Recht traurig gestimmt

Was wir da nun zu hören und zu sehen bekommen, ist zumindest erstaunlich. Auf der Bühne (Philip Bußmann) dreht sich fast den ganzen Abend eine hohe weiße Mauer, davor ein kleines Planschbecken, eventuell eine karge Anspielung auf den Trevi-Brunnen. Dahinter gähnende Leere, manchmal von ein paar Holzsesseln unterbrochen. Auf der Rückseite der Mauer führt noch eine Treppe, die kaum jemals bestiegen wird, weit hinauf. Wenn man genau schaut, entdeckt man ganz im Hintergrund auch Kulissen anderer Volkstheaterproduktionen. Und wenn man genau hinhört, vernimmt man die recht traurig gestimmte, obgleich wunderschöne Musikuntermalung durch Lila-Zoé Krauß.

Runa Schymanski, Lavinia Nowak, Friederike Tiefenbacher in „ROM“
Runa Schymanski, Lavinia Nowak, Friederike Tiefenbacher in „ROM“Marcel Urlaub

Im ersten Teil von ROM gibt es eine Zusammenfassung der Tragödie von Coriolanus, verkörpert von Andreas Beck in schlabbrigem, löchrigem grauen Pullover. Ja, Coriolanus hat mit seinem Heer die Feinde Roms besiegt, aber seine Krieger waren, zumindest in seiner Sicht, Kriegsverbrecher, Frauen- und Kinderschänder. Und die Plebejer, Roms nicht-adeliger Bevölkerungsteil, hassen ihn wiederum, da er sich einen zu großen Teil der Kriegsbeute, wenn auch mit Genehmigung des Senats, angeeignet habe. Dass er dann die Seiten wechselt, für die Feinde Roms gegen seine Heimat in den Kampf zieht und nur auf Bitten seiner greisen Mutter damit aufhört, kommt hier kaum zur Sprache. Dafür erzählt ein Dreigespann aus Kindern – Evi Kehrstephan, Claudia Sabitzer und Uwe Rohbeck in Schulkleidung, die auch aus Erich Kästners „Fliegendem Klassenzimmer“ stammen könnte (Kostüme: Ilse Vandenbussche) – in gruseliger Eigen­beleuchtung mittels Taschenlampen „Die höchst beklagenswerte Tragödie von Titus Andronicus“.

Rötliche Mumifizierung

Der zweite Teil nach der Pause beginnt mit dem Bericht von der Ermordung Julius Cäsars.
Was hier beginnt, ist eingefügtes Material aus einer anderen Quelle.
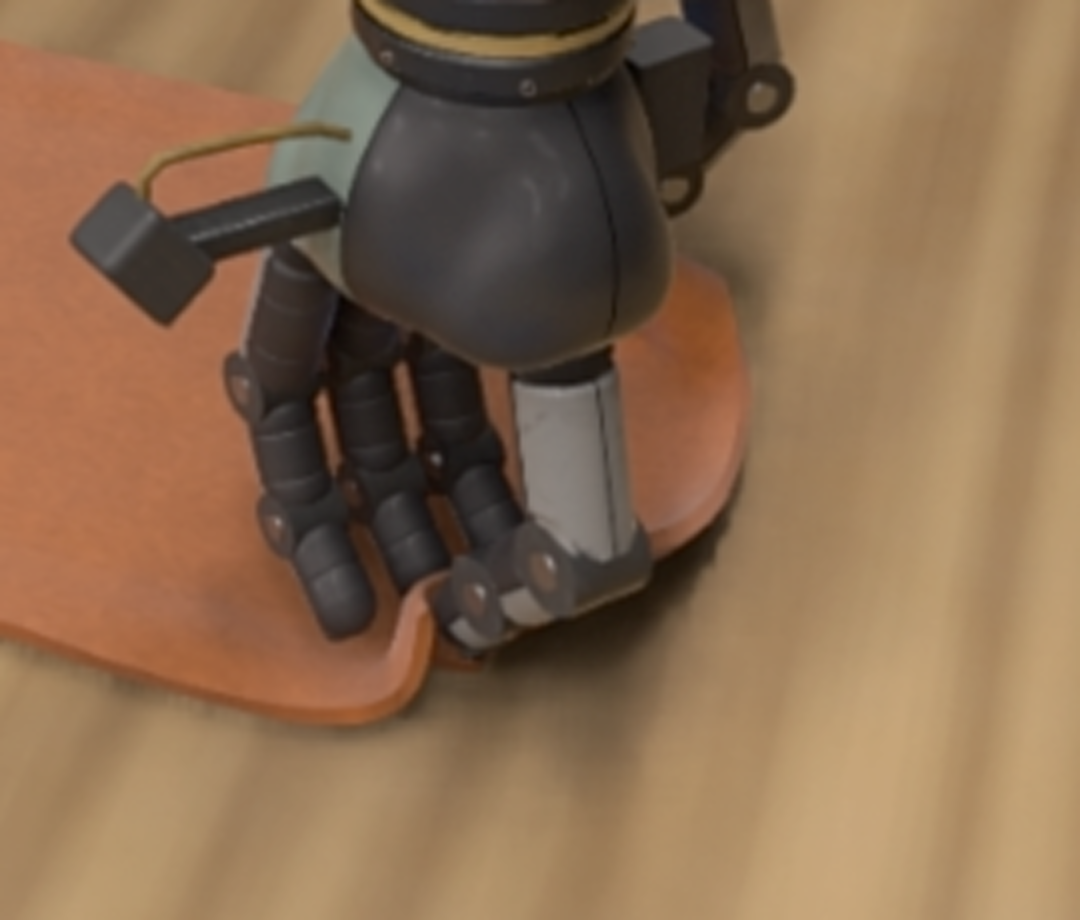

Gleichsam im Telegrammstil halten Lavinia Nowak als Brutus und Frank Genser als Mark Anton ihre Abschiedsreden auf den alten Julius. Dann beginnt Mark Anton, mit Kleopatra anzubandeln. Julia Riedler darf in etwas, das zuerst ein bisschen wie eine rötliche Mumifizierung aussieht, sich dann aber als hautenges, rötliches Hosenkleid entpuppt, als ägyptische Königin erscheinen. Sie ringen minutenlang im Planschbecken und einigen sich dann doch unter Küssen. Was wiederum Octavius, seine Schwester Octavia und Lepidus, den offenbar schon verbannten dritten Triumviren, abstößt. Rohbeck, Sabitzer und Kehrstephan haben bereits ihre Schulkleidung abgelegt, um jetzt in die Rollen dieser drei Gegenspieler von Kleopatra und Antonius zu schlüpfen. Dann leert sich die Bühne langsam, die weiße Mauer dreht noch ein paar Ehrenrunden, und aus den Lautsprechern dringen abschließende Bemerkungen zu all den Problemen, die uns hier nicht ohne boshaften Witz vorgeführt wurden.
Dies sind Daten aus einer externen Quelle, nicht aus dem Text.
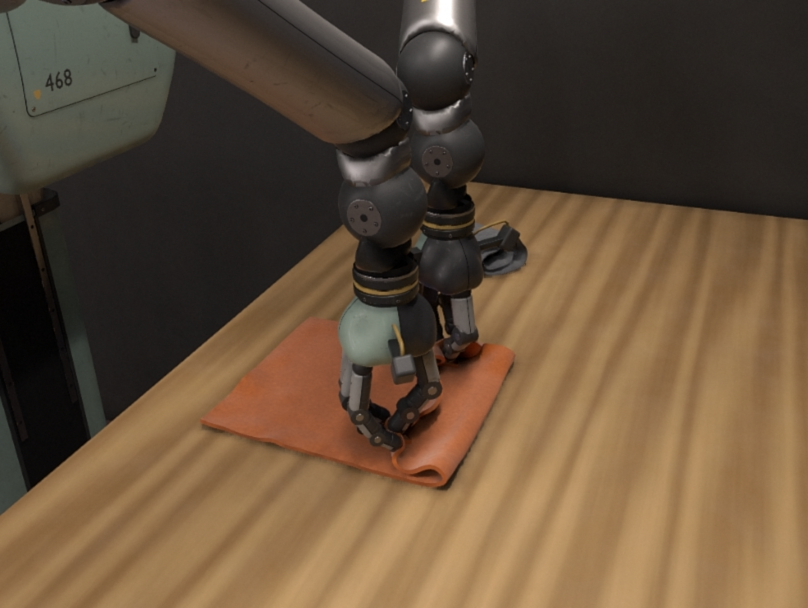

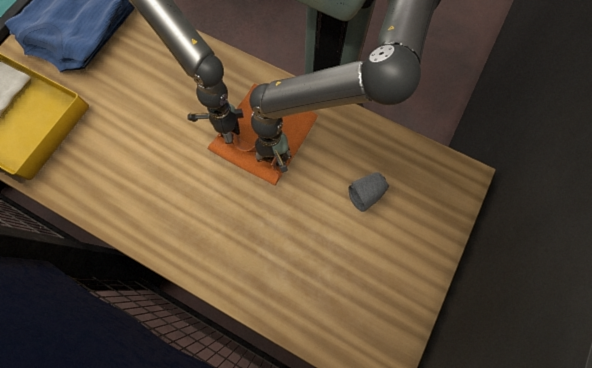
Natürlich hat es durchaus etwas mit unserer Gegenwart zu tun, wenn man dabei zuschauen und zuhören darf, wie Macht zu Korruptheit führt, wie sexualisierte Gewalt gegen Frauen und Kinder grausam ausgelebt wird, welche furchtbaren Folgen Kriege haben. Allerdings wären solche Erkenntnisse auch schon beim Poeten aus Stratford-upon-Avon selbst zu erspähen. Dafür braucht es keine Überschreibung. Am Ende wirkt „ROM“ eher wie eine szenische Lesung als ein Drama. Diese für Kenner von Luk Percevals Werk an sich recht überraschende Shakespeareverwurstung als „nach William Shakespeare“ zu verkaufen, darf man als maßlose Übertreibung beurteilen.